Can’t We Talk About Something More Pleasant by Roz Chast– 228 pages

Book Blurb:

In her first memoir, Roz Chast brings her signature wit to the topic of aging parents. Spanning the last several years of their lives and told through four-color cartoons, family photos, and documents, and a narrative as rife with laughs as it is with tears, Chast’s memoir is both comfort and comic relief for anyone experiencing the life-altering loss of elderly parents. When it came to her elderly mother and father, Roz held to the practices of denial, avoidance, and distraction. But when Elizabeth Chast climbed a ladder to locate an old souvenir from the “crazy closet”–with predictable results–the tools that had served Roz well through her parents’ seventies, eighties, and into their early nineties could no longer be deployed.

My Review: 4 stars

Click here to order on Amazon!

Thanks to my followers for sharing this title with me.
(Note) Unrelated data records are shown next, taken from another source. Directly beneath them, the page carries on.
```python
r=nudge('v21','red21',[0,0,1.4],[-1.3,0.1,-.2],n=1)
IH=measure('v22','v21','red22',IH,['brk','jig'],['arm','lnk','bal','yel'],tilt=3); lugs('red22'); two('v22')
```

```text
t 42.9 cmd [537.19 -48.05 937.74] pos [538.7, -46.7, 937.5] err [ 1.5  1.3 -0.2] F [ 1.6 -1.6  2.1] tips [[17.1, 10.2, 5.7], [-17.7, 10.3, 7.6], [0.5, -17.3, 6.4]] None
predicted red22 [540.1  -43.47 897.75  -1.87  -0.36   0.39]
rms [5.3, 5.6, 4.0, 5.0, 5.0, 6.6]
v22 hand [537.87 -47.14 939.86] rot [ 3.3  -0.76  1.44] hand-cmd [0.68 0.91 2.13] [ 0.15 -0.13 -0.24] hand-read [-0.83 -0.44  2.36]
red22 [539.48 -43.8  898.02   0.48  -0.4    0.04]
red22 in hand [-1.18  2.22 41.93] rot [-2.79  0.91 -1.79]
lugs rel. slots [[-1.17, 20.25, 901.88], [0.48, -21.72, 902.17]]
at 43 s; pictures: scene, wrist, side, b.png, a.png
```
Roz Chast has nailed the emotions of the care-taking, sandwich generation. She shares her experiences and coping mechanisms as she watches, partakes, avoids, advocates and cries during her parents’ decline.

Yes, Can’t We Talk About Something More Pleasant is a sad book, yet Chast uses her cartoon illustrations to lighten the experience, which ultimately helps readers going through this same ordeal. Sadly, I have many friends who share very non-descript stories about their parents’ dementia. This book, on the other hand, is quite descriptive in the bizarre anecdotes that are shared by her parents. This book allowed me to finally grasp the magnitude of this emotional burden that my friends are dealing with.
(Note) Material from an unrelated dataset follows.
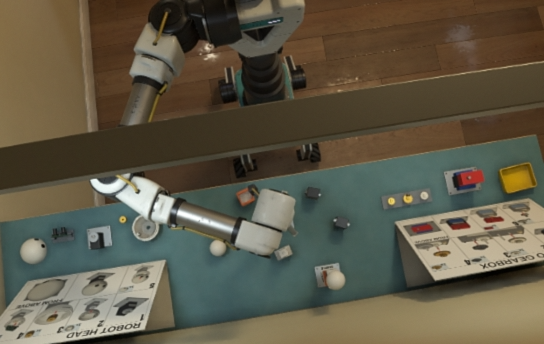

Additionally, for those readers not quite at that stage in life, it’s a beautiful guide in which we can learn how to prepare. It propels us to ask our loved ones the difficult questions about overall aging plans as well as the financial strategies in place, before they are too sick to answer. And of course, it encourages us to have our parents clean out their junk drawers, go through the unopened boxes since their last move and go through their desks and closets.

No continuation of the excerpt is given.